When she came, it was sharp and abrupt, her body cresting without her heart’s involvement, muscles clenching, a gasp torn out of her that sounded right but felt hollow.

Alessandro followed moments later, her name wrenched from his throat. She felt his body shudder against hers, felt his arms tighten, felt the heat flare along his skin. No scales this time. The dragon stayed buried.

They collapsed together. Breathing hard. The sheets were still cold.

He pulled her against him immediately, wrapping around her the way he did when things were good, possessive, protective, his chin on top of her head, his arms a fortress. Like this was the ending. Like the sex had been a bridge and now they were on the other side.

But she was still standing in the same place.

The hollow space in her chest (the one where trust used to live, where safety used to be, where she’d kept the certainty that he would hear her when it mattered) the sex hadn’t touched. If anything, the emptiness was more obvious now. Thrown into relief by everything that had just happened around it, the way a hole in a wall is most visible when the rest of the wall is intact.

She’d reached for him and found his body and his love and his guilt and his desperate desire to fix things. She’d found everything except the thing she needed.

Just two people in the dark, missing each other completely.

The tears came before she could stop them. Silent at first, just heat behind her eyes and a tightness in her throat. Then her shoulders shook, and the sound leaked out, a small, broken thing she couldn’t swallow back down.

Alessandro went rigid. “Marina? What…”

She couldn’t explain. There were no words for this that wouldn’t sound like blame, and she didn’t want to blame him. She wanted to stop feeling like she was screaming into a room where he only heard the echo.

“I’m fine,” she said, which was so obviously untrue that they both flinched at it.

He didn’t push. He just held her, silent and bewildered, his confusion a dull pressure against the wall she’d built. She could feel him trying to understand, running through possibilities, analyzing. Always analyzing.

She cried until she was empty, and then she stopped, and the silence afterward was worse.

Alessandro held her, bewildered. He’d thought this meant forgiveness; that her body reaching for his was a bridge between them.

But it wasn’t.

She’d been trying to feel close to him again.

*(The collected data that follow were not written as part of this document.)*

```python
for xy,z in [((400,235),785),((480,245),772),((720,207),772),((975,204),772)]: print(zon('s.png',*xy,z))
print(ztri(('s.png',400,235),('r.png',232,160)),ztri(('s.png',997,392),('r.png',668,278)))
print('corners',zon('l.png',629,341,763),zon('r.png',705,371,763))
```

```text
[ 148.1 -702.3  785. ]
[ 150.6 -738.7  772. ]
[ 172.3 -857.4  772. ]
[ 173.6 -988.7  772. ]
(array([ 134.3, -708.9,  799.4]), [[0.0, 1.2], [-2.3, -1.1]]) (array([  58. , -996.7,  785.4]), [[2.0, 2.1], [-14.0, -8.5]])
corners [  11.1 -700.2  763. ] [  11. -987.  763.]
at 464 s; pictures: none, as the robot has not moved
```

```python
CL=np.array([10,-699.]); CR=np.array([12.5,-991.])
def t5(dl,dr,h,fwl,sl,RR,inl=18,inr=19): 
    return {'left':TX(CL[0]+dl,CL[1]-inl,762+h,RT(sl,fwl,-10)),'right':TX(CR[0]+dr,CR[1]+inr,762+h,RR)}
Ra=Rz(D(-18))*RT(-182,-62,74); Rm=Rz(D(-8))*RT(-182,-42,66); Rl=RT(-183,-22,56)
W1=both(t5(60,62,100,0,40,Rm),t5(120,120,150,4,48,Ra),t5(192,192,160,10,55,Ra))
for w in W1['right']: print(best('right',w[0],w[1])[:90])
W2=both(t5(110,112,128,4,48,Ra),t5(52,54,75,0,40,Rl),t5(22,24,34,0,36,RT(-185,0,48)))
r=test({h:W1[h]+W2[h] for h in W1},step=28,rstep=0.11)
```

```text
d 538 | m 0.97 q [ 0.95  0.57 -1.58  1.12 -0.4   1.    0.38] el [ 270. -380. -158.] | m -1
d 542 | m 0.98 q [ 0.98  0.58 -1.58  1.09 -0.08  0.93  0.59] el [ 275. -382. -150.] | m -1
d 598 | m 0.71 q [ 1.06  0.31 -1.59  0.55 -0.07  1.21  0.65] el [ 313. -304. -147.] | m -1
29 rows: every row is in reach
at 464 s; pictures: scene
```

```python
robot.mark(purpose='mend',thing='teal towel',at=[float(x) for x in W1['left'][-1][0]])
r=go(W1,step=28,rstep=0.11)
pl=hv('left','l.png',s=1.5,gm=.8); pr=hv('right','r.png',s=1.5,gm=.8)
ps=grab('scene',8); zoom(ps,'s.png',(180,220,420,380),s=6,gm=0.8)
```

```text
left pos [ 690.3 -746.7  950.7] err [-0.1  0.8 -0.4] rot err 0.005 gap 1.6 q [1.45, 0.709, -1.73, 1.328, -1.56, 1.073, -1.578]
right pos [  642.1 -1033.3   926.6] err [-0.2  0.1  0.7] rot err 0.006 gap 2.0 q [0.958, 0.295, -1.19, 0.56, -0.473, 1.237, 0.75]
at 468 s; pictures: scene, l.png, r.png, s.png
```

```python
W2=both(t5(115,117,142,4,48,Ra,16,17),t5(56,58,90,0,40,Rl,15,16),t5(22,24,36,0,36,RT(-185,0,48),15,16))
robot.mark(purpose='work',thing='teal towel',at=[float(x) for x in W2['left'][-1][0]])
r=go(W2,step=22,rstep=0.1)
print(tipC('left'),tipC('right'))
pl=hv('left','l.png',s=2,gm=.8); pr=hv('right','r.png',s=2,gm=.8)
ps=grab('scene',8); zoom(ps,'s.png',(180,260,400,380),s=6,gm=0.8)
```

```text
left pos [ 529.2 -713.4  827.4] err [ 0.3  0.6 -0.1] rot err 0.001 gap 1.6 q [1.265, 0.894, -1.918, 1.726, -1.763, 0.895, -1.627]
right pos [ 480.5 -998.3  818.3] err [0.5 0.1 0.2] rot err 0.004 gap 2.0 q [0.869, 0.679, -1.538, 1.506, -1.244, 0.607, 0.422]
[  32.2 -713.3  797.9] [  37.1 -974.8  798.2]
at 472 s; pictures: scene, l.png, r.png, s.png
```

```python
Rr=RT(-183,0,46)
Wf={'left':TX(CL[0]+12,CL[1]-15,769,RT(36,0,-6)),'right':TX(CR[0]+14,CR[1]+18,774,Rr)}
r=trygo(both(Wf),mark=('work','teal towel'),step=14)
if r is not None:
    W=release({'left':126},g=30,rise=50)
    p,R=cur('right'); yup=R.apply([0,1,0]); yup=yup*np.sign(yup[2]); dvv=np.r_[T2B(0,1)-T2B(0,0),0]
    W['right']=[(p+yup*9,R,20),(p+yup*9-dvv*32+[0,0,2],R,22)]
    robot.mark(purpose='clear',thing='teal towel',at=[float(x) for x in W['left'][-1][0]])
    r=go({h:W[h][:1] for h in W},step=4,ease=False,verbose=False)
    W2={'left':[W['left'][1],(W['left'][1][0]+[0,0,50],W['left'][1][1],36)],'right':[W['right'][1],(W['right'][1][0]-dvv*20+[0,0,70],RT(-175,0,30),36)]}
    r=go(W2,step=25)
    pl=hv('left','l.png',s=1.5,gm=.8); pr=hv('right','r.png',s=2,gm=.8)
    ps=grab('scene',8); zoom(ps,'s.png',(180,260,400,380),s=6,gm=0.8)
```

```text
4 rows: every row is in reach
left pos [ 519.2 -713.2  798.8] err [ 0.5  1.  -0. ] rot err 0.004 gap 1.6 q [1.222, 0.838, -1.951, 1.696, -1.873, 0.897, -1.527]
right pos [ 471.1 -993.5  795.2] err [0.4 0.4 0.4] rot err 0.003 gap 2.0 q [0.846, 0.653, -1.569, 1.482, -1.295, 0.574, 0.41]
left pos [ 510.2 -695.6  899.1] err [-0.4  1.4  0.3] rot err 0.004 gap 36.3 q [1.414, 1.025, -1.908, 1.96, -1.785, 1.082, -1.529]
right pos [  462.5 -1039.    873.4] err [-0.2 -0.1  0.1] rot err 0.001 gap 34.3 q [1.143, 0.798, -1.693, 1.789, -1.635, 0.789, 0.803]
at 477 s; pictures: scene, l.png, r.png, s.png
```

Trying to recapture the intimacy they’d had before Malachar, before the dismissal, before she’d learned exactly how little her voice mattered when it conflicted with his assumptions.

The physical connection was still there, explosive and undeniable. But trust was missing.

“What’s wrong?” he asked, stroking her hair. “Marina, talk to me.”

She couldn’t explain. Couldn’t find words for the hollow feeling, the realization that love wasn’t always enough.

“I’m tired,” she said instead. “Go to sleep.”